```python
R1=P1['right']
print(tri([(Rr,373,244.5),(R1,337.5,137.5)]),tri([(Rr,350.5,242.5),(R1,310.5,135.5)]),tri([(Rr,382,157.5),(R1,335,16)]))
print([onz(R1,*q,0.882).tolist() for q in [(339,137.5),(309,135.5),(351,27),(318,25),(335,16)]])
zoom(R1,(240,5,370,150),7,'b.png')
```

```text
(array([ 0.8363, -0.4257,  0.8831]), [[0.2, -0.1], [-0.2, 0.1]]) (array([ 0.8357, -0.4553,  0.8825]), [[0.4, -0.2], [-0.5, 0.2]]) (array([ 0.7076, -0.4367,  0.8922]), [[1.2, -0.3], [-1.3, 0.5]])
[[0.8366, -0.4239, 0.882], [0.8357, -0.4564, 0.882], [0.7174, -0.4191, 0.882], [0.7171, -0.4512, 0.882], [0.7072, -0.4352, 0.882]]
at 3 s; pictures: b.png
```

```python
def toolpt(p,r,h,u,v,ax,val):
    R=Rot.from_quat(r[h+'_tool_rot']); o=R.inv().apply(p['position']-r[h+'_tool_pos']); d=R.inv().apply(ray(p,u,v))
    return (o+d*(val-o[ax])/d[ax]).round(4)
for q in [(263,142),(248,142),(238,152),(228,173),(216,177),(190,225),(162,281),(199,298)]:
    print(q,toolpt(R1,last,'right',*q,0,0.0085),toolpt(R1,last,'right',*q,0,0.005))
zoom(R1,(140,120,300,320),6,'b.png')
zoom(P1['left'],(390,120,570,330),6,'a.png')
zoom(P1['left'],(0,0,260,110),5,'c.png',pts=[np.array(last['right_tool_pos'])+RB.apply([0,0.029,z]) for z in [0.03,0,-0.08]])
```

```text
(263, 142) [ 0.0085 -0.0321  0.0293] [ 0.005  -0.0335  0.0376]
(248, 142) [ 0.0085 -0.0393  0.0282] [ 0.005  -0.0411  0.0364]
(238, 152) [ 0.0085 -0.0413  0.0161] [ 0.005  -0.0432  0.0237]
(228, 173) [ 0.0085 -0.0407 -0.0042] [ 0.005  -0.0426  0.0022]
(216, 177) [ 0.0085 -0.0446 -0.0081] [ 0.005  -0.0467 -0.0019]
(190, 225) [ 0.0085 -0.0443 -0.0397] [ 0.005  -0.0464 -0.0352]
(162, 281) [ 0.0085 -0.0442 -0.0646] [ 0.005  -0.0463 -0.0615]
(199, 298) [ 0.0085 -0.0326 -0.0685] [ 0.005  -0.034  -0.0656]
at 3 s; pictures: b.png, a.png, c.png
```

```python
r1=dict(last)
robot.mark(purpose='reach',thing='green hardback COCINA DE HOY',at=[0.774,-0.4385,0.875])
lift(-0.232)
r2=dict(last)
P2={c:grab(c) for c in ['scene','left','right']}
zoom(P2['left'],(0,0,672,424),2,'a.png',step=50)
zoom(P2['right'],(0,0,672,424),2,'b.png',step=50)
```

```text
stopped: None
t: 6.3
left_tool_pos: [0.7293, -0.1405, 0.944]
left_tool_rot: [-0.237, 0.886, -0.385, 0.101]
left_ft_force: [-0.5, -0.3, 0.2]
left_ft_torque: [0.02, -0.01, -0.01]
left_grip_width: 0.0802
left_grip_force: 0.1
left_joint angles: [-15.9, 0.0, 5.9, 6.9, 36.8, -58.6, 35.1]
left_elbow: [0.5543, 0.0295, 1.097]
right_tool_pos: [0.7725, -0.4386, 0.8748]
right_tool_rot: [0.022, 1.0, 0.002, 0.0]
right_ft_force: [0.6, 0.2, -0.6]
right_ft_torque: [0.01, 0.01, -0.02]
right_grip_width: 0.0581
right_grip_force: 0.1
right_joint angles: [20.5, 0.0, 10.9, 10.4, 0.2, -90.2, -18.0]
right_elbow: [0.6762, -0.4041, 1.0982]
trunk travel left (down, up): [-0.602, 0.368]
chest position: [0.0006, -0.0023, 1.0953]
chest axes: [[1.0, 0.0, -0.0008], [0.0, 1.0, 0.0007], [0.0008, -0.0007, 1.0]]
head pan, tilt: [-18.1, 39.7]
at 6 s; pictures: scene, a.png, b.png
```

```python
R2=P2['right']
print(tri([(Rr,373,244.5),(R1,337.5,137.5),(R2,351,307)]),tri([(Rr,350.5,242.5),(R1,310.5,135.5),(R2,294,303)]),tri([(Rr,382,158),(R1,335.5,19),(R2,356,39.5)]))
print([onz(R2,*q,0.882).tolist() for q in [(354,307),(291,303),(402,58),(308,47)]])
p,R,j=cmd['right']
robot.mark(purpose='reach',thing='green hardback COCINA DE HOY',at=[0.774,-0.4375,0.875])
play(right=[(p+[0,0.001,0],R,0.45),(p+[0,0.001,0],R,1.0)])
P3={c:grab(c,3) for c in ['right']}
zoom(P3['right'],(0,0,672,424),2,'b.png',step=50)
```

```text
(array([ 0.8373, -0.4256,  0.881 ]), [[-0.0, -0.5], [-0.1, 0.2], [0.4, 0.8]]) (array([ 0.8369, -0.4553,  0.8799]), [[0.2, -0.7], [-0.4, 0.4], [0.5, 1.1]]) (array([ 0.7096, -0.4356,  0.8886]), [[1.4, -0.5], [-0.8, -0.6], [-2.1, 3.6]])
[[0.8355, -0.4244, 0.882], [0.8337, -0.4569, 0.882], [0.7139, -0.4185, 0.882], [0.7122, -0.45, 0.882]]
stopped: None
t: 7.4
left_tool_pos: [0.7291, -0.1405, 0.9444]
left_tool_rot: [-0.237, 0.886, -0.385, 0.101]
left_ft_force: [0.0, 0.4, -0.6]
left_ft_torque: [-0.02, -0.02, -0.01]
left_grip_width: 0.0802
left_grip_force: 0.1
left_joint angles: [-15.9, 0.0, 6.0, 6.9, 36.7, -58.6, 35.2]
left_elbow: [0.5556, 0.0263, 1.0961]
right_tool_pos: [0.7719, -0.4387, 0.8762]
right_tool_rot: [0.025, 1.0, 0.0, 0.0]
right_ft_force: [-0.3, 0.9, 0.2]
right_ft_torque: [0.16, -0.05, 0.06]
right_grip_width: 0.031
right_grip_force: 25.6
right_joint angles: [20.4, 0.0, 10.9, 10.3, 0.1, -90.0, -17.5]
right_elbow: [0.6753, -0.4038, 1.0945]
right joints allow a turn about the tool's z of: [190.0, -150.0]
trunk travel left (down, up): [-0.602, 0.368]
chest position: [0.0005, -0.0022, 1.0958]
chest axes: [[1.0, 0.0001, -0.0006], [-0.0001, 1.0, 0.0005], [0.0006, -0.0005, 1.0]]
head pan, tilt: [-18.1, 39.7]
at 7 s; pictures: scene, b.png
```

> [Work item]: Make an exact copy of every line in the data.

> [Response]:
```python
R1=P1['right']
print(tri([(Rr,373,244.5),(R1,337.5,137.5)]),tri([(Rr,350.5,242.5),(R1,310.5,135.5)]),tri([(Rr,382,157.5),(R1,335,16)]))
print([onz(R1,*q,0.882).tolist() for q in [(339,137.5),(309,135.5),(351,27),(318,25),(335,16)]])
zoom(R1,(240,5,370,150),7,'b.png')
```

```text
(array([ 0.8363, -0.4257,  0.8831]), [[0.2, -0.1], [-0.2, 0.1]]) (array([ 0.8357, -0.4553,  0.8825]), [[0.4, -0.2], [-0.5, 0.2]]) (array([ 0.7076, -0.4367,  0.8922]), [[1.2, -0.3], [-1.3, 0.5]])
[[0.8366, -0.4239, 0.882], [0.8357, -0.4564, 0.882], [0.7174, -0.4191, 0.882], [0.7171, -0.4512, 0.882], [0.7072, -0.4352, 0.882]]
at 3 s; pictures: b.png
```

```python
def toolpt(p,r,h,u,v,ax,val):
    R=Rot.from_quat(r[h+'_tool_rot']); o=R.inv().apply(p['position']-r[h+'_tool_pos']); d=R.inv().apply(ray(p,u,v))
    return (o+d*(val-o[ax])/d[ax]).round(4)
for q in [(263,142),(248,142),(238,152),(228,173),(216,177),(190,225),(162,281),(199,298)]:
    print(q,toolpt(R1,last,'right',*q,0,0.0085),toolpt(R1,last,'right',*q,0,0.005))
zoom(R1,(140,120,300,320),6,'b.png')
zoom(P1['left'],(390,120,570,330),6,'a.png')
zoom(P1['left'],(0,0,260,110),5,'c.png',pts=[np.array(last['right_tool_pos'])+RB.apply([0,0.029,z]) for z in [0.03,0,-0.08]])
```

```text
(263, 142) [ 0.0085 -0.0321  0.0293] [ 0.005  -0.0335  0.0376]
(248, 142) [ 0.0085 -0.0393  0.0282] [ 0.005  -0.0411  0.0364]
(238, 152) [ 0.0085 -0.0413  0.0161] [ 0.005  -0.0432  0.0237]
(228, 173) [ 0.0085 -0.0407 -0.0042] [ 0.005  -0.0426  0.0022]
(216, 177) [ 0.0085 -0.0446 -0.0081] [ 0.005  -0.0467 -0.0019]
(190, 225) [ 0.0085 -0.0443 -0.0397] [ 0.005  -0.0464 -0.0352]
(162, 281) [ 0.0085 -0.0442 -0.0646] [ 0.005  -0.0463 -0.0615]
(199, 298) [ 0.0085 -0.0326 -0.0685] [ 0.005  -0.034  -0.0656]
at 3 s; pictures: b.png, a.png, c.png
```

```python
r1=dict(last)
robot.mark(purpose='reach',thing='green hardback COCINA DE HOY',at=[0.774,-0.4385,0.875])
lift(-0.232)
r2=dict(last)
P2={c:grab(c) for c in ['scene','left','right']}
zoom(P2['left'],(0,0,672,424),2,'a.png',step=50)
zoom(P2['right'],(0,0,672,424),2,'b.png',step=50)
```

```text
stopped: None
t: 6.3
left_tool_pos: [0.7293, -0.1405, 0.944]
left_tool_rot: [-0.237, 0.886, -0.385, 0.101]
left_ft_force: [-0.5, -0.3, 0.2]
left_ft_torque: [0.02, -0.01, -0.01]
left_grip_width: 0.0802
left_grip_force: 0.1
left_joint angles: [-15.9, 0.0, 5.9, 6.9, 36.8, -58.6, 35.1]
left_elbow: [0.5543, 0.0295, 1.097]
right_tool_pos: [0.7725, -0.4386, 0.8748]
right_tool_rot: [0.022, 1.0, 0.002, 0.0]
right_ft_force: [0.6, 0.2, -0.6]
right_ft_torque: [0.01, 0.01, -0.02]
right_grip_width: 0.0581
right_grip_force: 0.1
right_joint angles: [20.5, 0.0, 10.9, 10.4, 0.2, -90.2, -18.0]
right_elbow: [0.6762, -0.4041, 1.0982]
trunk travel left (down, up): [-0.602, 0.368]
chest position: [0.0006, -0.0023, 1.0953]
chest axes: [[1.0, 0.0, -0.0008], [0.0, 1.0, 0.0007], [0.0008, -0.0007, 1.0]]
head pan, tilt: [-18.1, 39.7]
at 6 s; pictures: scene, a.png, b.png
```

```python
R2=P2['right']
print(tri([(Rr,373,244.5),(R1,337.5,137.5),(R2,351,307)]),tri([(Rr,350.5,242.5),(R1,310.5,135.5),(R2,294,303)]),tri([(Rr,382,158),(R1,335.5,19),(R2,356,39.5)]))
print([onz(R2,*q,0.882).tolist() for q in [(354,307),(291,303),(402,58),(308,47)]])
p,R,j=cmd['right']
robot.mark(purpose='reach',thing='green hardback COCINA DE HOY',at=[0.774,-0.4375,0.875])
play(right=[(p+[0,0.001,0],R,0.45),(p+[0,0.001,0],R,1.0)])
P3={c:grab(c,3) for c in ['right']}
zoom(P3['right'],(0,0,672,424),2,'b.png',step=50)
```

```text
(array([ 0.8373, -0.4256,  0.881 ]), [[-0.0, -0.5], [-0.1, 0.2], [0.4, 0.8]]) (array([ 0.8369, -0.4553,  0.8799]), [[0.2, -0.7], [-0.4, 0.4], [0.5, 1.1]]) (array([ 0.7096, -0.4356,  0.8886]), [[1.4, -0.5], [-0.8, -0.6], [-2.1, 3.6]])
[[0.8355, -0.4244, 0.882], [0.8337, -0.4569, 0.882], [0.7139, -0.4185, 0.882], [0.7122, -0.45, 0.882]]
stopped: None
t: 7.4
left_tool_pos: [0.7291, -0.1405, 0.9444]
left_tool_rot: [-0.237, 0.886, -0.385, 0.101]
left_ft_force: [0.0, 0.4, -0.6]
left_ft_torque: [-0.02, -0.02, -0.01]
left_grip_width: 0.0802
left_grip_force: 0.1
left_joint angles: [-15.9, 0.0, 6.0, 6.9, 36.7, -58.6, 35.2]
left_elbow: [0.5556, 0.0263, 1.0961]
right_tool_pos: [0.7719, -0.4387, 0.8762]
right_tool_rot: [0.025, 1.0, 0.0, 0.0]
right_ft_force: [-0.3, 0.9, 0.2]
right_ft_torque: [0.16, -0.05, 0.06]
right_grip_width: 0.031
right_grip_force: 25.6
right_joint angles: [20.4, 0.0, 10.9, 10.3, 0.1, -90.0, -17.5]
right_elbow: [0.6753, -0.4038, 1.0945]
right joints allow a turn about the tool's z of: [190.0, -150.0]
trunk travel left (down, up): [-0.602, 0.368]
chest position: [0.0005, -0.0022, 1.0958]
chest axes: [[1.0, 0.0001, -0.0006], [-0.0001, 1.0, 0.0005], [0.0006, -0.0005, 1.0]]
head pan, tilt: [-18.1, 39.7]
at 7 s; pictures: scene, b.png
```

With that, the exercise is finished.